そう、部活はもちろん、役員会、そしてクラスの役割……
役員会が免除されるのは唯一生徒会のみ。それ以外は何かしらの役員に配属される。たとえそれが部活内での部長であったとしても例外ではなかった。そう、一花が図書委員の様に…
この日の放課後、一花は図書委員の当番の為に部活を休み、図書室にこもっていた。そうは言っても放課後の図書室。そうそう人は来ることも無く、まばらだった。
「…あーぁあ…なんだかんだでちょっと暇なタイミングの当番なんだよなぁ…」
貸出、そして返却の受付だけでほぼ終わる。本来は二人体制でやる当番であったものの、相方は本日休みという事もあって図書の整理もしに行くことが出来ずに受付に座っていたのだ。
「…じゃぁ…この際だからお茶会の予定でも組んでみようかな…」
いつでも部活の事を考えていた。

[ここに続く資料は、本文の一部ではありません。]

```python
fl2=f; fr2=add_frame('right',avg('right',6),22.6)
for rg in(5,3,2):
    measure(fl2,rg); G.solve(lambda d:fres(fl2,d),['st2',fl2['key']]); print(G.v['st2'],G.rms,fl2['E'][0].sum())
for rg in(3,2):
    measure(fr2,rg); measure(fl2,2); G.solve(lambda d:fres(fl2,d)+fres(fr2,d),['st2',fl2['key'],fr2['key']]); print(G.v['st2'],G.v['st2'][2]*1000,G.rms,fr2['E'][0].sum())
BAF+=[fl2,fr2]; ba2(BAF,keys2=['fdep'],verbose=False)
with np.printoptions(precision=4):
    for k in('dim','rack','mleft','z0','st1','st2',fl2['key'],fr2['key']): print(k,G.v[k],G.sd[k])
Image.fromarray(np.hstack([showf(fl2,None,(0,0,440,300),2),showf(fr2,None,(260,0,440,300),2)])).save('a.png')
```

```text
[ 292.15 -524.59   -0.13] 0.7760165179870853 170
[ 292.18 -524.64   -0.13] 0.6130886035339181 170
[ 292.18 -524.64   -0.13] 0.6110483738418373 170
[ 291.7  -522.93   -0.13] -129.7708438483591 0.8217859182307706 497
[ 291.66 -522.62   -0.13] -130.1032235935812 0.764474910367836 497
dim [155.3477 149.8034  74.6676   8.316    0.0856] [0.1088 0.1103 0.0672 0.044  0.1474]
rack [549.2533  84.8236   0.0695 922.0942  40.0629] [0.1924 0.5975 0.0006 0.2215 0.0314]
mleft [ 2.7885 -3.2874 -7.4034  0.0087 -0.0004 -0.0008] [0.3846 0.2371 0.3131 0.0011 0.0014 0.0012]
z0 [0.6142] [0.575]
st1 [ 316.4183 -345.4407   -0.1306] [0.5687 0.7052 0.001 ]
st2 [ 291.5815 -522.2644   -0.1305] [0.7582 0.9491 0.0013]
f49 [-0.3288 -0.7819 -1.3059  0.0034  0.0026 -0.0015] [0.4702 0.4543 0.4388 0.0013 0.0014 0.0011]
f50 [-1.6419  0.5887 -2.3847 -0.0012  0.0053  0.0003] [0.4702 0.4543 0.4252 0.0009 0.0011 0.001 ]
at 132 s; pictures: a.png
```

しかしそうなるとどうしても考えてしまうのは隼の事だった。
「…ハァ…やっぱり彼女とか…居るよなぁ…」
「誰がですか?」
「…そりゃ…って…え?!」
声のする方に顔を上げて視線を送るとそこには隼が立っていた。
「…なんで…!いつから?!」
「シー…図書委員でしょう?静かにしてください」
「…ッッ」
幸いにして他に生徒は誰もおらず…といったタイミングだった。
「…でも何でここに…?今日生徒会終わったら部活に行くはずだったでしょ?」
「はい。ただ、六月の弓道部の試合が終わるまではどちらにしても会長がいないので…生徒会自体の集まりはないんですよ。」
「だったら茶道部に行ってください」
「クス…そうも思ったのですが、借りてた本の返却に。」
そう言ってそっと一冊の本を差し出した隼。一昨日借りたばかりの図書の返却に一花は問いかけた。
「…もう返却でいいの?」
「えぇ、もう読んでしまいましたし。」
「…早くない?」
「そうでしょうか。」
「じゃぁ、ありがとうございます」
「はい」
「……桐生君?」
「なんでしょうか?」
「部活…」
「その前に結城先輩のさっきの一言が気になって部活どころじゃありませんよ」
「…さっきのって…?」
「ほら、言ってたじゃないですか。彼女いるんだろうなって…」
「へぇっ?!」
「だから声。大きいですって…」
「…だって…」
「ん?気にしたらいけない所でした?」
「……それは…」
「誰の事なのかなって僕は気になりますけどね」
「…どうして?」
「どうしてって…それ、聞きます?」
そう言えば隼は受付の机に凭れかかる様にして軽く腰掛け、上から座る一花を見下ろした。
「好きだからですよ。」
「…え?」
「えって言われてもちょっと困りますけど…」
しかし一花を見つめる隼の視線は何よりも優しいものだった。そんな中でその優しさに戸惑いすら見せた一花。聞き間違いかと思ってしまうほどだった。
「…あの…桐生君?私…ちょっとボケてるのかも…」
「何がですか?」
「だって…桐生君が私を好きって聞こえた気がして…」
「気じゃないですよ。好きって言ったんです。」
「…ほんと…?」
「はい。なので結城先輩の好きな人っていうのが気になるって事ですよ」
「…それは…」
「それで?会長ですか?」
「なんでそこで紫音なの?紫音は好きだけど…それでも友達としてしか思ってない…」
「…では誰でしょうね」
「……ッッ」
もう告白してもデキレースになっているにもかかわらず、一花はその思いを伝えるのに時間がかかってしまう。
「…あの…」
「はい」
「…私年上だし」
「たったの一年でしょう」
「…それに…なんていうか…」
「それで?僕の告白の返事は聞かせてもらえるのでしょうか?」
「……桐生君…」
「なんでしょうか」
「…私も…ずっと好きでした…」
そうようやく伝える一花。それを聞いてゆっくりと腰を上げた隼は正面に立ち、嬉しそうに笑いかける。
「…ようやく聞けました。」
「…え?」
「気付いてないと思ってましたか?」
「…だって…え、…その…」
「僕だって出来る事なら勝算のないレースはしたくない方なんです。」
「…勝算って…」
「僕もずっと好きだったんですよ。でもあなたの心が僕に向くまで…言わない様にしようと思ってたんです。でも意外と早い段階だったけど…それでもタイミングを逃してずるずると来てしまってましたから…」
「…ッッ」
「でもよかった。」
「え?」
「僕が言わない間に、結城先輩の心が他に移らないでいてくれて…」
そう笑う隼の表情は今まで見たどの顔よりも穏やかに感じた。そのとき、図書室の扉がガチャリと開いた。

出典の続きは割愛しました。